I’ve always wanted to participate in one of those cookie exchanges. What a fantastic idea! You bake lots of your favourite cookie, attend a party with other cookie bakers, and leave with a fabulous array of holiday treats that make it seem like you’ve spent months in the kitchen.

Well, my wish (kind of) came true! I’ve been asked to join a virtual cookie exchange created by the lovely Linda Poitevin. Virtual eating is no where near as fun as the real thing, but virtual baking and virtual clean up? That I can definitely handle.

Many thanks to Vanessa of Thodestool for inviting me to the party! If you check out all the invited guests’ posts, you’ll be able to collect 341 new cookie recipes…how cool is that?

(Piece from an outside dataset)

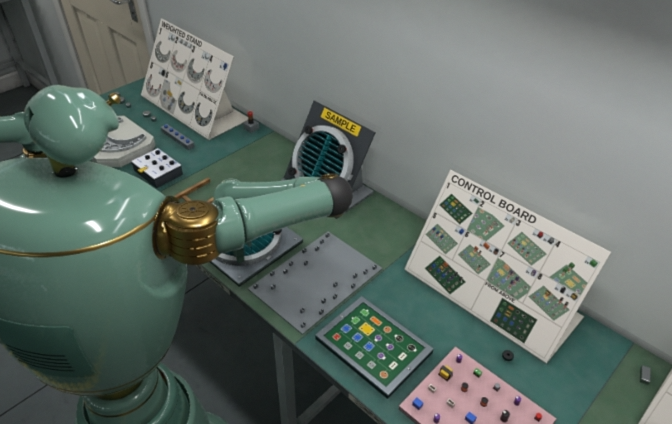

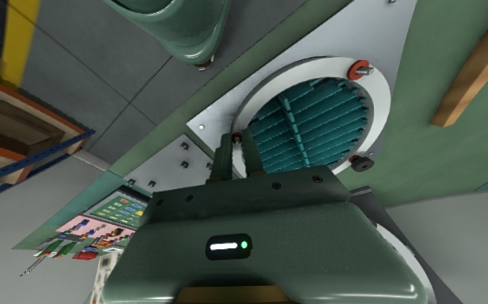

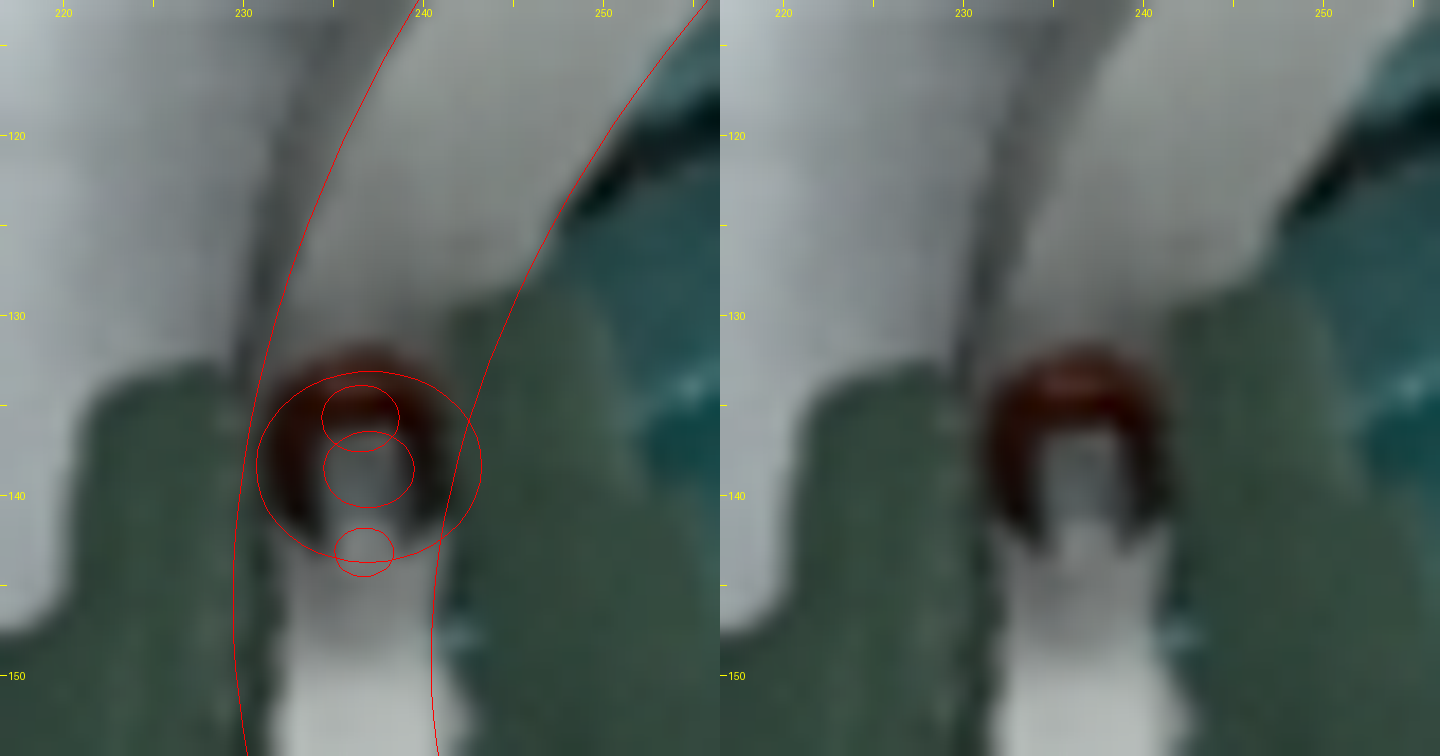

As for me, it was really difficult to choose just one. There’s so many cookie recipes that I grew up with and absolutely adore. In honour of my Scandinavian heritage, I decided to go with Anise (or Aniseed) Cookies. If you’re from Scandinavia, chances are your holiday baking revolves around three spices: anise, cardamom, and caraway seeds. Anise lends a delicate liquorice flavour to these cookies, and it’s absolutely delicious. Trust me! I used to eat the seeds like candy when I was a kid.

**Note: While these cookies are easy to make, they do require two hours of chilling, so don’t try to whip them up at the last minute. Also, they don’t really brown. You’re looking for a hardening of the dough. If you leave them until they’re brown, they’re burnt. Very much like shortbread that way.

Anise Cookies (recipe from Harrowsmith)

1 1/4 teaspoon anise seeds
1/4 cup soft butter
1 1/2 cups white sugar
3 eggs
1 tsp. vanilla
3 cups flour

Crush anise seeds with a rolling pin or grind with a mortar and pestle and set aside. Cream butter, then gradually add sugar, mixing well. Add eggs one at a time, beating each time. Add vanilla. Stir in anise seeds, and gradually add flour, stirring sufficiently to mix. Chill the dough for two hours.

Remove dough from the refrigerator and knead lightly on a floured pastry board. Using a floured rolling pin, roll the dough out to half an inch thickness. Cut the cookies with a cookie cutter of your choice, place on a greased cookie sheet, and bake at 350 degrees for 18 to 20 minutes or until dough starts to firm.

Makes approximately four dozen cookies.

Enjoy! What is your favourite holiday treat?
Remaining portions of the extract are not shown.